Mundo

Polícia prende 2º suspeito em operação após ataque no Louvre

Segundo porta-voz, os investigadores estão tentando determinar se o segundo detido tem vínculos com o agressor

Polícia francesa em frente à Pirâmide do Louvre, em Paris, após ataque com faca no dia 03/02/2017 (Christian Hartmann/Reuters)

Polícia francesa em frente à Pirâmide do Louvre, em Paris, após ataque com faca no dia 03/02/2017 (Christian Hartmann/Reuters)

E

EFE

Publicado em 3 de fevereiro de 2017 às 09h05.

Última atualização em 3 de fevereiro de 2017 às 09h36.

Paris - Uma segunda pessoa foi detida pouco após um homem gritar "Alá é grande" e atacar um militar no museu do Louvre, em Paris, informou nesta sexta-feira o porta-voz do Ministério do Interior da França.

"Os investigadores estão tentando determinar se (o segundo detido) tem vínculos com o agressor", disse o porta-voz, Pierre-Henri Brandet, em uma declaração perante a imprensa.

O representante da pasta afirmou que ainda não se sabe a identidade e a nacionalidade dos dois detidos, um deles gravemente ferido a tiros por um militar quando tentou atacar um soldado com uma faca.

A investigação sobre o incidente está a cargo da promotoria antiterrorista, mas o porta-voz de Interior detalhou que por enquanto "é preciso ser extremamente prudente sobre a motivação do indivíduo".

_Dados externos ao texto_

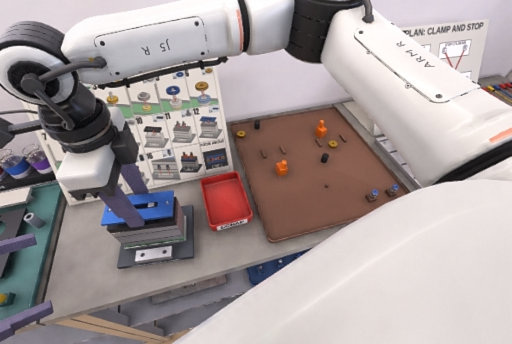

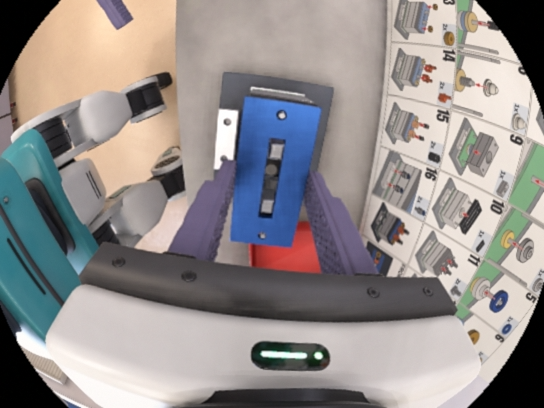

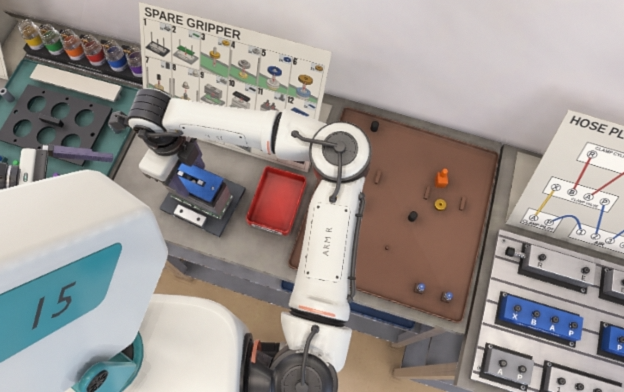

Brandet afirmou que a inspeção das mochilas carregadas pelo agressor permitiu determinar que não havia explosivos com ele no momento do ataque.

O ministro do Interior, Bruno Le Roux, que está viajando, anunciou em comunicado que antecipará o retorno a Paris para presidir uma reunião com as instâncias afetadas e visitar o militar ferido, a quem desejou uma rápida recuperação.

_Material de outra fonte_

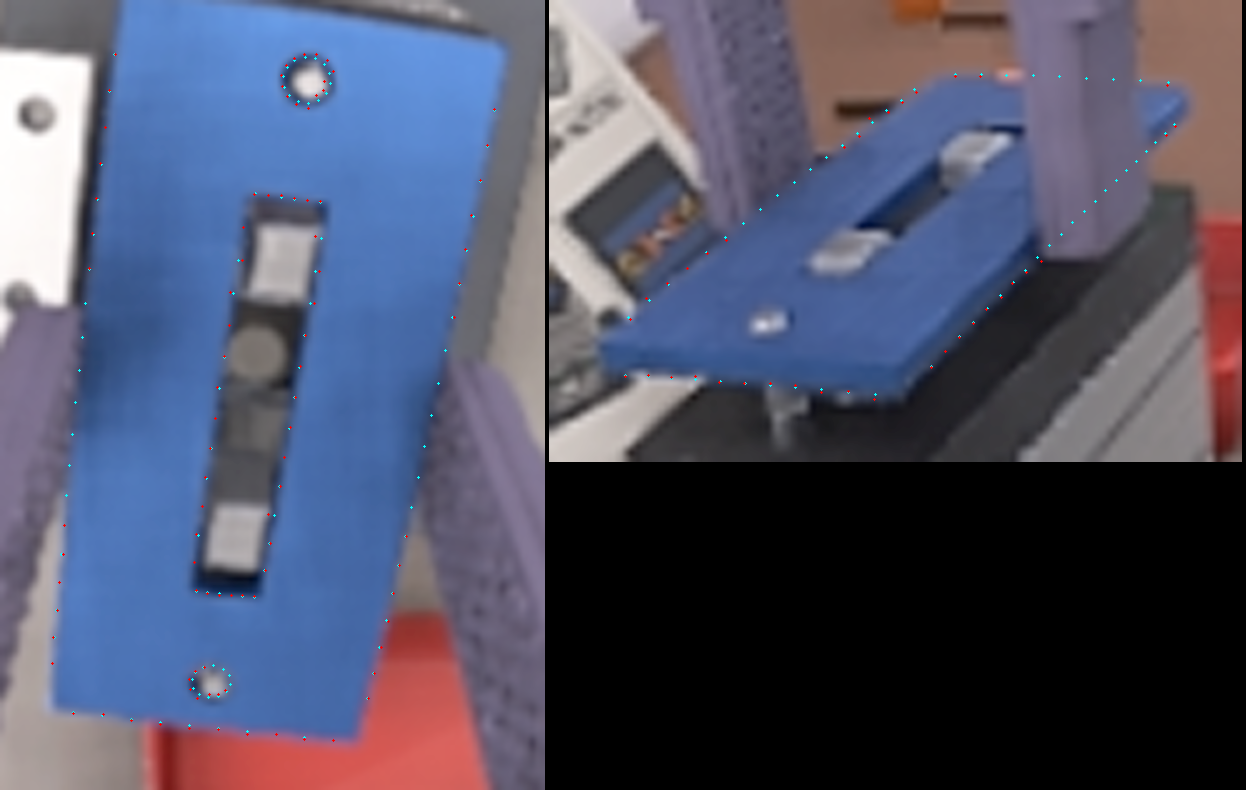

Le Roux destacou o "sangue frio" e o "profissionalismo" dos militares e policiais que permitiram neutralizar o agressor e preservar a segurança dos visitantes do museu.

Segundo os primeiros indícios da investigação, revelados pelas autoridades, o indivíduo usou uma faca para atacar e ferir levemente um soldado do esquema de vigilância mobilizado na França após os atentados dos últimos anos.

O incidente aconteceu na esplanada em frente ao Museu do Louvre, localizada antes da entrada da galeria comercial subterrânea. Alguns militares presenciaram o fato e efetuaram cinco tiros que deixaram gravemente ferido o agressor, que gritos de "Alá é grande" antes do ataque.

Um esquema especial de segurança foi estabelecido no museu e na no espaço comercial, onde cerca de mil pessoas foram confinadas como medida de precaução.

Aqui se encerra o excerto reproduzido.